Most, but not all, involve handguns, only about a third involve households with a previous incident of domestic violence, and most attackers have no violent history or criminal record, Fox said.
There is no government agency that tracks murder-suicides on a national level, so a few years ago policy analysts at the Violence Policy Center—a nonprofit educational organization that researches and educates about violence in the US—started tracking details of news reports to find a annual report. The latest 2020 version looked at murder-suicides, including many mass murders in the first six months of 2019.

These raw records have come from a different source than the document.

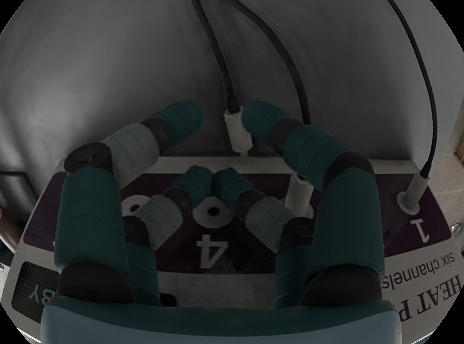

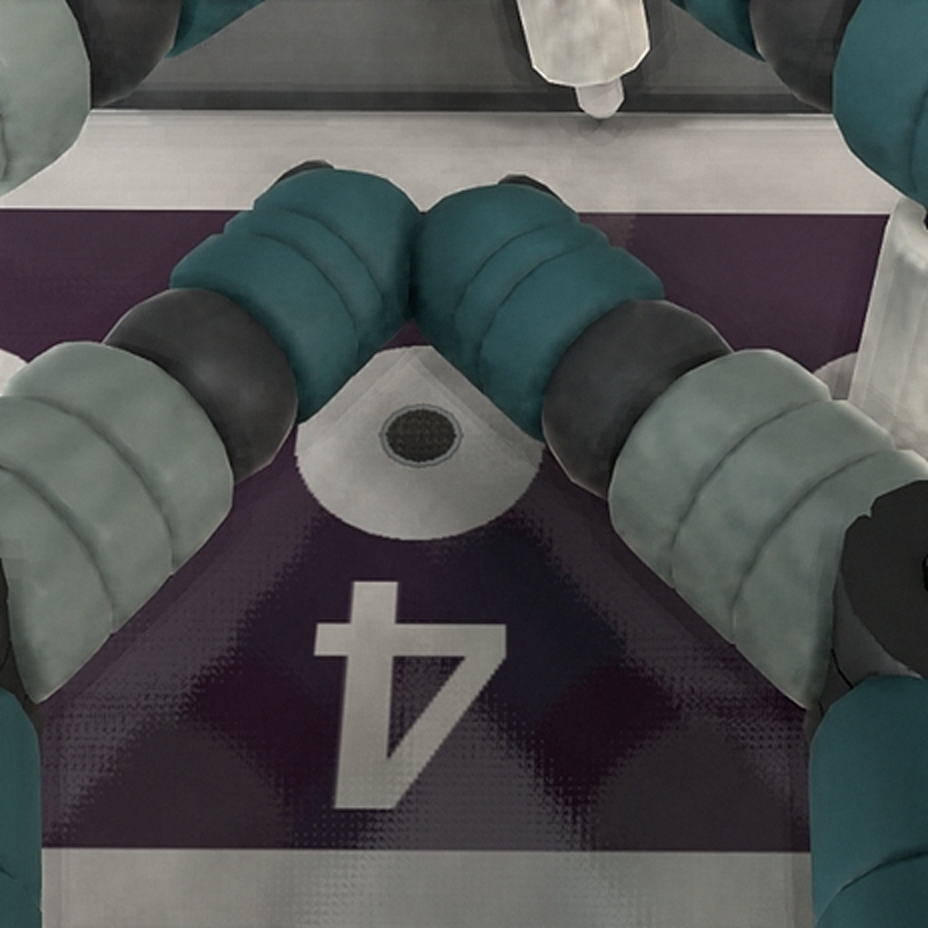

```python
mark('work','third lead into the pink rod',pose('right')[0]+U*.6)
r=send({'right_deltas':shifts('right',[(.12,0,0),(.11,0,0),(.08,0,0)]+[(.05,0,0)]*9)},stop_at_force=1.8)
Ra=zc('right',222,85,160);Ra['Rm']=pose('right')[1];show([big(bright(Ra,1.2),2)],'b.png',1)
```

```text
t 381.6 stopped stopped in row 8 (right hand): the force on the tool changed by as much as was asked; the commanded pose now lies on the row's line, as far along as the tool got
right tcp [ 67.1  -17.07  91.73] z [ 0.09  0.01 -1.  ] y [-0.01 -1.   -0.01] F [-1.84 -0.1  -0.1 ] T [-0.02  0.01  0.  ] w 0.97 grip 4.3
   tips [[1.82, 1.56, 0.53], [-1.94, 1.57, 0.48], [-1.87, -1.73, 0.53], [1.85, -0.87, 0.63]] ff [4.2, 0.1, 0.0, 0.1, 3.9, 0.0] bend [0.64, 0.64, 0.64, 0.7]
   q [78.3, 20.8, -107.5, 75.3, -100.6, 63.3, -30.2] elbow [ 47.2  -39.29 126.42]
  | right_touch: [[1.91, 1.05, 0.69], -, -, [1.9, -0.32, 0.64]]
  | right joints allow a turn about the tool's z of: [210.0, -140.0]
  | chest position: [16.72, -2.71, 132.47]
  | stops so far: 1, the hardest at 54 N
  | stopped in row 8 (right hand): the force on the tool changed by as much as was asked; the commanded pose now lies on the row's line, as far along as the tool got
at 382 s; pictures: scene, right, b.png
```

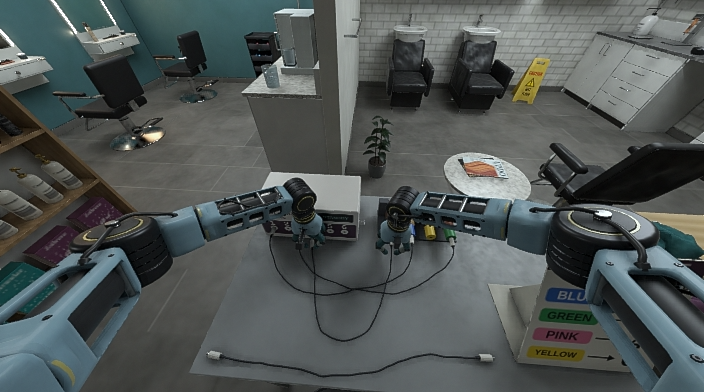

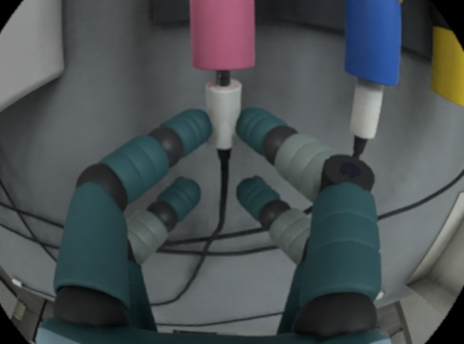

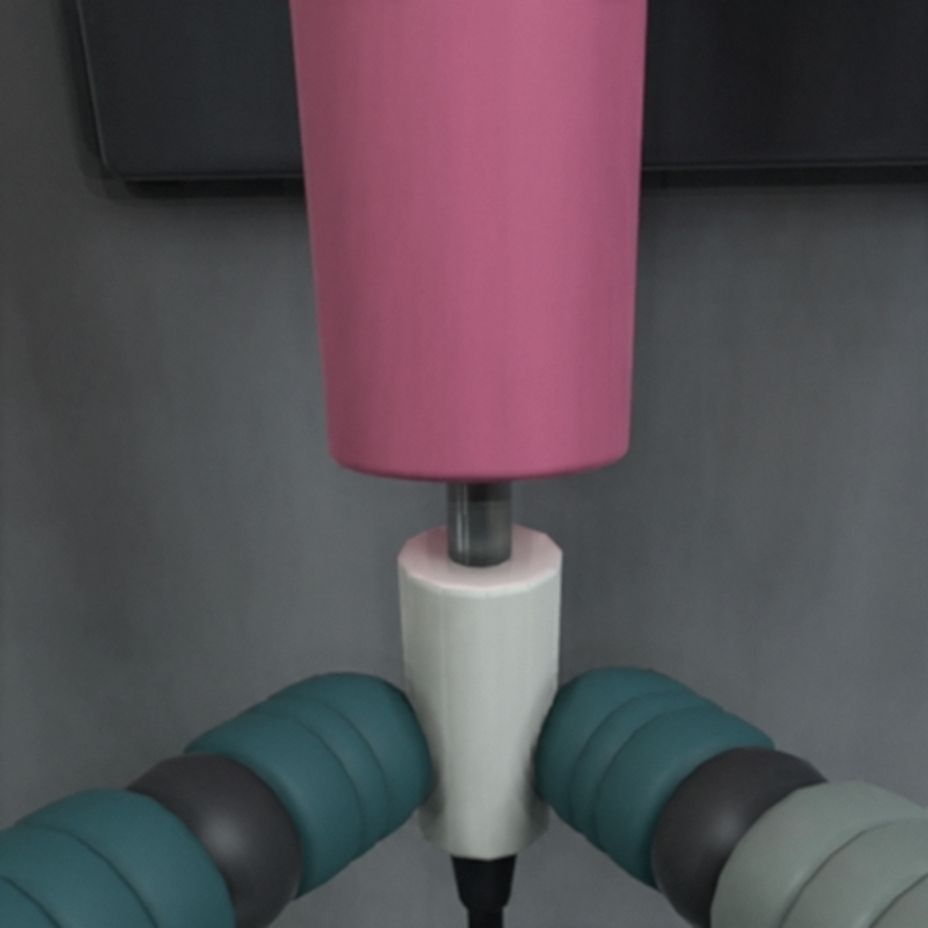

Michael Haight, 42, shot dead his wife, her mother and the couple’s five children after being investigated for child abuse in one of the most notorious murder suicides in recent years
The study found that 81 percent of murder-suicides occurred at home and 65 percent involved intimate partners.
The study also found that of the murder-suicides in which more than three people were killed in addition to the attacker, six out of 10 during those six months were incidents where a person killed their children, partner and themselves.
Fox said most homicides fall into two categories. The first is murder by proxy, where the killer is motivated by anger or spite and kills the children who are seen as an extension of their partner.
The second is suicide by proxy motivated by despondency or depression, usually the loss of a job, and the attacker kills the children as an extension of themselves.
“He wants to spare them the misery of living in this horrible world,” Fox said. “Over the years there has been an eclipse in the community. Decades ago, there was a time when if you were struggling to feed your family or if you lost your job, neighbors would come over with casseroles and offer emotional support. Many people don’t know their neighbors anymore these days.’